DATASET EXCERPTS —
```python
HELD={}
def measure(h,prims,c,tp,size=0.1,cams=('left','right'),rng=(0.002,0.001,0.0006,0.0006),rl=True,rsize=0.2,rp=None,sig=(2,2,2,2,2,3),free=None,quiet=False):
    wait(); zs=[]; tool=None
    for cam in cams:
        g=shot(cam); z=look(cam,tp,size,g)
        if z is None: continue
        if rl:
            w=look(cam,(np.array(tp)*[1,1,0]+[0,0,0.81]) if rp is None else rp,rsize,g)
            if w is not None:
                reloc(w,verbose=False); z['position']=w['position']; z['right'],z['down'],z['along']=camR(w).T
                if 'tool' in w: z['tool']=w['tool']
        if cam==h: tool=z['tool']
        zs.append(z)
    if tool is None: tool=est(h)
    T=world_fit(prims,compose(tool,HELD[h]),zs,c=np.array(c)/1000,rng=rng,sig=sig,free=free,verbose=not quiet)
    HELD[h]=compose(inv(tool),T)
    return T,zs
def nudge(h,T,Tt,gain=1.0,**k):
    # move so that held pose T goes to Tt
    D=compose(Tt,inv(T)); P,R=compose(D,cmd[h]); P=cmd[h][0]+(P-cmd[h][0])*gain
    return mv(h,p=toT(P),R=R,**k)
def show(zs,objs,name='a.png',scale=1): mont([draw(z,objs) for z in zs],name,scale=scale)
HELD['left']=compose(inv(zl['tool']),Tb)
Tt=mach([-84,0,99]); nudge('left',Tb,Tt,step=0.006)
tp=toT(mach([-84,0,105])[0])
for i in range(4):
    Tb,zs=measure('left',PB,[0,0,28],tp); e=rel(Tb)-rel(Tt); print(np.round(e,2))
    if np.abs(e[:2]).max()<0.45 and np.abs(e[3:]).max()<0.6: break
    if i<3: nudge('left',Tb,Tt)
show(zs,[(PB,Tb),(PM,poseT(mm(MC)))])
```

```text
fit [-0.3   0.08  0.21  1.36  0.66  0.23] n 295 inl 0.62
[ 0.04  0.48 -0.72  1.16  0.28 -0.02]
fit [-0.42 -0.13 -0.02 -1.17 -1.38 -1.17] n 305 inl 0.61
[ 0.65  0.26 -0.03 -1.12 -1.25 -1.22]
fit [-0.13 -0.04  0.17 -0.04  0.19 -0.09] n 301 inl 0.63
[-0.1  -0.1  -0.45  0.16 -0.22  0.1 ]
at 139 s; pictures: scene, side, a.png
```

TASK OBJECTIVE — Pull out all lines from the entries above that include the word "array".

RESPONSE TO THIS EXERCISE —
            w=look(cam,(np.array(tp)*[1,1,0]+[0,0,0.81]) if rp is None else rp,rsize,g)
    T=world_fit(prims,compose(tool,HELD[h]),zs,c=np.array(c)/1000,rng=rng,sig=sig,free=free,verbose=not quiet)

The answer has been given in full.